Step-by-step solution

Graph the first equation

The equation \(x^{2}+y^{2}=1\) represents a circle with radius 1 on the xy-plane (z=0). To graph it, first draw a horizontal and a vertical line representing the x and y axes respectively. On the horizontal line (x-axis), mark a point on the right side at a distance of 1 unit from the origin and similarly, mark a point on the left side at a distance of 1 unit from the origin. Repeat the same process on the vertical line (y-axis). Then draw a circle with the origin as the center and passing through the points marked.

Graph the second equation

The equation \(x+z=2\) represents a plane in 3D space. To bring this up into a 2D graph, set x=0 then z=2 and set z=0 then x=2. These points are the x and z intercepts. Draw the plane with one end at (2,0) on the x-axis and another end at (0,2) on the z-axis.

Graph the third equation

The equation z=0 represents the xy-plane itself.
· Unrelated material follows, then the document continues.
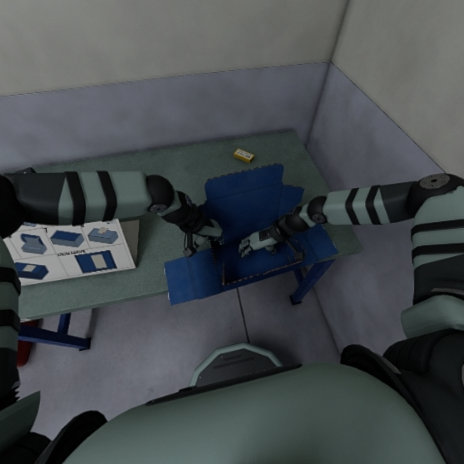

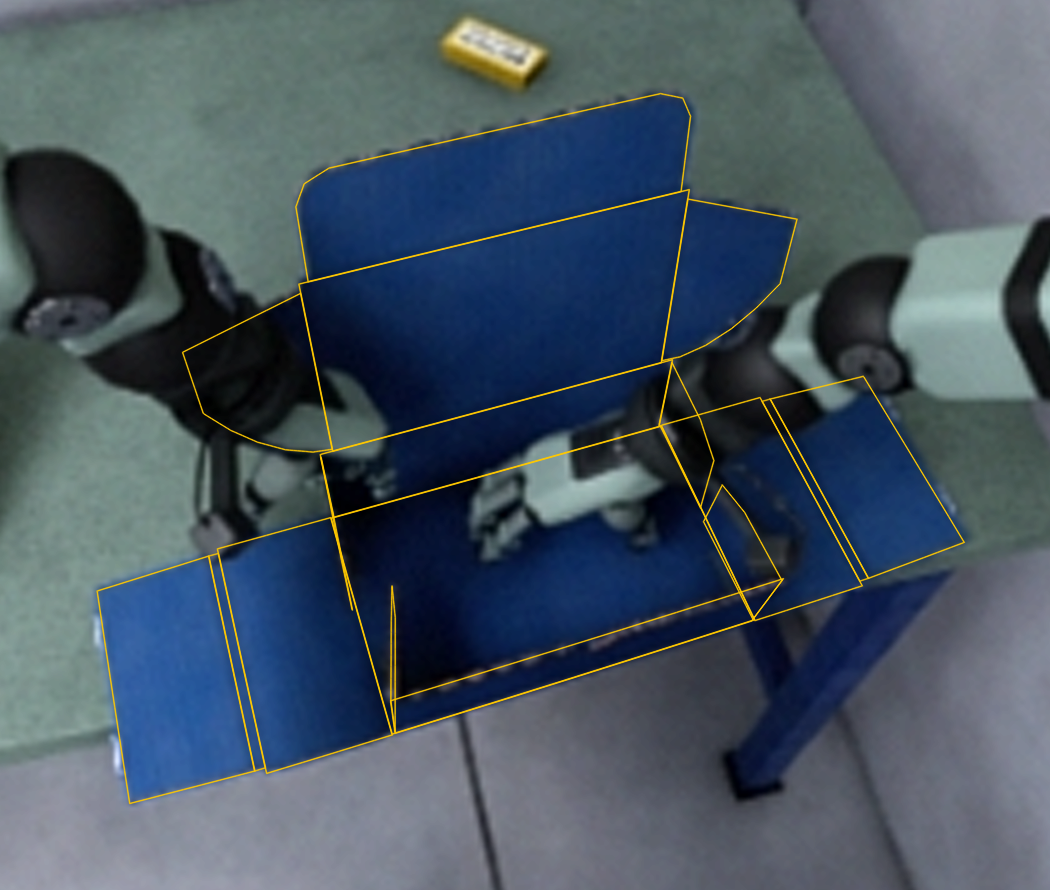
This is essentially the base where the circle from step 1 sits.

Visualize the 3D images

In a 3D coordinate system, the x-axis and y-axis form the horizontal plane with the z-axis extending vertically upwards and downwards. The xy-plane (z=0) is the base on which lies the circle from step 1. The plane represented by the second equation intersects this base. This 3D image visualises their interactions specifying the region bounded by the three equations.